Monday, Mar. 22, 1948
Bigger Than Jumbo
P. T. Barnum and Tex Rickard would have stared in envy. They had staged many a flamboyant spectacle during Madison Square Garden's 70-year history. But last week, in his red-carpeted, walnut-paneled president's office, John Reed Kilpatrick, 58, beamed happily over the biggest thing yet to come the Garden's way.

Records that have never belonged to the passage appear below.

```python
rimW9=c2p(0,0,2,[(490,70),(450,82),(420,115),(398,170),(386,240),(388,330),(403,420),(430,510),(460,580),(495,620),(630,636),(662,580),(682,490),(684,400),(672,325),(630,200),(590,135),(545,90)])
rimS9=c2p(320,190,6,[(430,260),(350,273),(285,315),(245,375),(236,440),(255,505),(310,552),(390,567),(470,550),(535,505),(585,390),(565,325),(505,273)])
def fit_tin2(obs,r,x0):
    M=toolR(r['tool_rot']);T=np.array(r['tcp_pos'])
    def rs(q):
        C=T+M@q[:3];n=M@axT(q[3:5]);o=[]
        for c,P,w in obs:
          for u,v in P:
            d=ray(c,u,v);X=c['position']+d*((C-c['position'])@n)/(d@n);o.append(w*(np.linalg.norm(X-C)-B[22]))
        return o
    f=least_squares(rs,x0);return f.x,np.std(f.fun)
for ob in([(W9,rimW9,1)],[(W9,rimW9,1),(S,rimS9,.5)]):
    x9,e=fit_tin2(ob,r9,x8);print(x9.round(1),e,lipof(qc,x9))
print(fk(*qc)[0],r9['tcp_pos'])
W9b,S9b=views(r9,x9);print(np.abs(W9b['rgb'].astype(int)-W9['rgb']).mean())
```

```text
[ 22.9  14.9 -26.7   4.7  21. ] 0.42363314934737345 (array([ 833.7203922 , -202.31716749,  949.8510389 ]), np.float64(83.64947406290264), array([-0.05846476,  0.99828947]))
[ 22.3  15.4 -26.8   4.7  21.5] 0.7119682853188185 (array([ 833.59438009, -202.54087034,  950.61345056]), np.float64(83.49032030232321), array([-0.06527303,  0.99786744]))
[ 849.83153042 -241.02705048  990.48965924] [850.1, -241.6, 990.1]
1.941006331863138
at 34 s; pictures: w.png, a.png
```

For the fourth time in its life, the Garden was about to get a new home, this time a $25,000,000 one. It will be three times as big as the present Garden (built in 1925), and will cover two city blocks (between 58th and 60th Streets, at Columbus Circle). It will provide Manhattan with 1) the world's biggest convention hall, and 2) parking space for 2,000 cars. To finance the building, New York City's Triborough Bridge and Tunnel Authority will sell $25 million in bonds. Madison Square Garden Corp. will operate it under a 35-year lease which guarantees New York City $1,000,000 a year in rent.
Humbug & Hullabaloo. That was a far cry from the "Monster Classical and Geological Hippodrome" which Barnum had christened the first Garden, an abandoned depot of the New York Central & Harlem River Steam Railroad at Madison Avenue. The Barnum spectacles and others went so well that in 1889, Garden Owner William H. Vanderbilt got together with Barnum, J. Pierpont Morgan, and other Manhattan tycoons, tore down the old building and built a new $3,000,000 one. On opening night, Edward Strauss played waltzes to the audience of "old dowagers, ancient bucks, fresh brides, dewy buds, young blades and sprigging braves."
Dewey's victory at Manila was re-enacted on the flooded Garden floor (small battleships were bombarded by men in the rafters). There the first U.S. automobile show was held. There John L. Sullivan and many another old-timer fought.
The Manly Art. Promoter Tex Rickard, the Barnum of boxing, came on the scene just when the Garden's owners were getting ready to raze it. They were so impressed by his money-making shows that, when the Garden was torn down, they raised $5,000,000 to build a new & bigger one on Eighth Avenue, later listed its shares on the New York Stock Exchange.
Rickard's death--and the depression--put the Garden into the red. Kilpatrick, a construction man, was picked to pull it out. Kilpatrick was fond of sports. At Yale ('11) he had been an All-America end as well as a Phi Beta Kappa. Kilpatrick cut out the mammoth free-ticket list, broke up the under-table deals with ticket speculators, put less stress on boxing, more on hockey (the Garden owns the cup-winning Rangers), the circus, ice shows and rodeos. By 1935 he hit the black with a profit of $179,568, has stayed there ever since.(The stock went from $1f to as high as $63 before it split 3 for 1.)
Last year, Kilpatrick boosted the gate to $7,800,000, eclipsing Rickard's alltime record ($7,600,000 in 1927) and turned in a net profit of $1,200,000. Said he: "I think business is good enough to support two Gardens. When the new one is ready, we'll keep the old one going, too."